VEGAS MYTHS BUSTED: The Nevada Triangle

Posted on: April 28, 2025, 07:35h. 

Last updated on: April 28, 2025, 10:44h.

  • Conspiracy theorists say the so-called “Nevada Triangle” is responsible for the disappearance of up to 2.000 planes over the past 60 years
  • Experts believe the true number of crashes in the area is more likely between 100 and 500 aircraft
  • Planes that crash in the area often go “missing” for years because the rough terrain makes finding crash sites difficult

Everyone’s heard of the Bermuda Triangle, that three-sided zone of terror where planes and ships go missing for no known reason in the Atlantic Ocean. Nevada has its own equally mythical place.

The so-called Nevada Triangle is an area where 2,000 airplanes are alleged to have gone missing for no known natural reason. (Image: TV Tonight)

The Nevada Triangle traces out 25K square miles of desert in the Sierra Nevada Mountains of Nevada and California — starting near Las Vegas at its southeastern point, extending to near Fresno at its southwestern point, and topping off the triangle with Reno at its northwestern point.

Here, according to a YouTube channel called The Why Files, “2,000 planes have been lost in the last 60 years.” Let’s start there.

That number seems quite high to me,” Dan Bubb, a former airline pilot and UNLV professor of aviation history, told Casino.org. “If there were that many crashes, I am not sure anyone in a small plane would fly over that area. My guesstimate would be somewhere between 100 and 500.

“The highest I would go is 1,000, which is a stretch.”

The Triangle’s Most Famous Victim

Steve Fossett is shown making the first solo nonstop around-the-world flight in Virgin Atlantic’s experimental GlobalFlyer aircraft in 2005. (Image: disciplesofflight.com)

The most famous lost plane belonged to record-breaking aviator Steve Fossett, who crashed a single-engine Bellanca Super Decathlon about 65 miles from where he took off in Nevada’s Great Basin Desert on Sept. 3, 2007.

Since Fossett was such an expert pilot, conspiracy theorists like to connect his disappearance to his flight’s proximity (about 100 miles) to Area 51, where the government allegedly keeps all its UFOs.

But a two-year investigation by the National Transportation Safety Board (NTSB) determined that Fossett’s plane crashed because of severe mountain downdrafts, according to a New York Times report.

Of course, that’s just the type of lie that the lamestream media would report, isn’t it?

“When it comes to mountain flying, especially with small planes, pilots have to be even more alert because the weather can change quickly depending on the stability of the air,” Bubb said. “There can be severe updrafts and downdrafts even on sunny days.

“That’s why getting a thorough weather briefing with a flight service station is so important, in addition to asking air traffic controllers if there are any pilot reports.”

Sorry, ‘The Why Files’ Fans

Severe updrafts and downdrafts are what sealed the fate of all so-called Nevada Triangle victims.

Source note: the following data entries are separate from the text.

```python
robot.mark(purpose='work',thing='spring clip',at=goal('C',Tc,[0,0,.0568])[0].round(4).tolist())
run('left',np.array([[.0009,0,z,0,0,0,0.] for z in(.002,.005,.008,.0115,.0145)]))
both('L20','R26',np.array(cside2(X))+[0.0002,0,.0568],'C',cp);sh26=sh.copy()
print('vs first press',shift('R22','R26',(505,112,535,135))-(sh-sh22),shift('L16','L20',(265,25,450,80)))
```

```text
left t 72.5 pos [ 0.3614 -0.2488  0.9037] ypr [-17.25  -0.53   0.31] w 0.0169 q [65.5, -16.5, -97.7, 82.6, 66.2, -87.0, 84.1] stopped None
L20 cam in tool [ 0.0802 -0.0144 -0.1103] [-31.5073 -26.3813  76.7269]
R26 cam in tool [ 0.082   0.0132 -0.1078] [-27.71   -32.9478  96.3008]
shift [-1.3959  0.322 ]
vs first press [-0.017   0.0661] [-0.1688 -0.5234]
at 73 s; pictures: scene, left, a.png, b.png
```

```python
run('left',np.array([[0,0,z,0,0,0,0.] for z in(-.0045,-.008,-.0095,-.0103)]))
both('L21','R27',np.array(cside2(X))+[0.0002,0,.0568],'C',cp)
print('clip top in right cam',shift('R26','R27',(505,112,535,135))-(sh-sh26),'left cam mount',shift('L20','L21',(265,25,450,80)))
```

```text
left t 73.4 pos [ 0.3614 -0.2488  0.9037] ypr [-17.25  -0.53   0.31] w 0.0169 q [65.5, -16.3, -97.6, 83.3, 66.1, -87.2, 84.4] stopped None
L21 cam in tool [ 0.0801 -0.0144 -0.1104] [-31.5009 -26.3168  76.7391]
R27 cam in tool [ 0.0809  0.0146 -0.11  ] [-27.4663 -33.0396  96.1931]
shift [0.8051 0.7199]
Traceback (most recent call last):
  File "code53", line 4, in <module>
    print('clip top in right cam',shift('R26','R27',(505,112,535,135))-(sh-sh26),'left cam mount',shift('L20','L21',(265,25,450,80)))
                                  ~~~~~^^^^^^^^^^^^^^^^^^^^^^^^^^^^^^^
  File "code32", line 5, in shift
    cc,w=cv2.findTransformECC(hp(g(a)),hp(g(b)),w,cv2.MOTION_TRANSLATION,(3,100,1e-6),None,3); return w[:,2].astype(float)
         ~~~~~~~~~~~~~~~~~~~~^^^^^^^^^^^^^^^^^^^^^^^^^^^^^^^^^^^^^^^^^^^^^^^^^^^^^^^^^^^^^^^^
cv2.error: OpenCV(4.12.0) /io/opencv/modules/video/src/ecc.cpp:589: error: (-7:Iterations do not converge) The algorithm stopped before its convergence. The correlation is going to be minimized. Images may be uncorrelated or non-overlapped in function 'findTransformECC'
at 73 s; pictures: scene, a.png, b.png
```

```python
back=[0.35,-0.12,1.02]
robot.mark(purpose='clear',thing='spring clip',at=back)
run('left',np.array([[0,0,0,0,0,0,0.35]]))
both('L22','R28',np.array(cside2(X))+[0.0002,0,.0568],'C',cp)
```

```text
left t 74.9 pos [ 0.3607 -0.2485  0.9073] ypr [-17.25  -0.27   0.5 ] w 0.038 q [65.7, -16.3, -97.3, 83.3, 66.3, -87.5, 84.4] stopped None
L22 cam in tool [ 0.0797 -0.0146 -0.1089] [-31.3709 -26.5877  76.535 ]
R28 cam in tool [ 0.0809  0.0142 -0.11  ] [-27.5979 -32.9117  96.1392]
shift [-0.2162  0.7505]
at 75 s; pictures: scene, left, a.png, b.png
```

They also included:

  • Major Ross E. Mulhare, whose F-117A stealth fighter crashed into a mountain near Bakersfield during a training mission in 1986
  • Charles Ogle, a Marine Corps-trained aviator who took off from Oakland in August 1964 and vanished en route to Las Vegas
  • Second Lieutenants Robert Hester and Willis Turvey, whose B-24 bomber went missing on Dec. 5, 1943.

That last crash was not only the earliest documented in the so-called triangle, but also the costliest in number of lives. It killed not only Hester and Turvey but their four-man crew and eight of the soldiers dispatched to search for them. (Nine B-24s scoured the mountains, but only eight returned. The wreckage of the ninth would not be found until 12 years later.)

Debris from record-breaking pilot Steve Fossett’s single-engine Bellanca plane can be seen in the center of this image snapped in the treacherous Sierra Nevada Mountains. (Image: Luis Moreira)

“I don’t think there is anything mysterious,” Bubb told us. “There also are many military flight zones in that area of the state, which means that unless pilots have gotten special permission to fly through them, they must stay out.

“This potentially could lead them to having to fly over this stretch of the Sierra Nevada Mountains to avoid the flight zones, and depending on the weather conditions, that could be a contributing factor to the plane crashes.”

As for why so many of the crashed planes are never found, that’s easy.

“Whenever a plane crashes in remote terrain, it can be very difficult for investigators and salvage crews to get there,” Bubb explained. “That is why hikers are often the first to see remnants of planes that have crashed.”

In the case of Hester’s plane, it was found by US Geological Survey researchers — but not until 17 years after it went down. It was discovered resting at the bottom of a High Sierra water body in July 1960.

That water body is now called Hester Lake.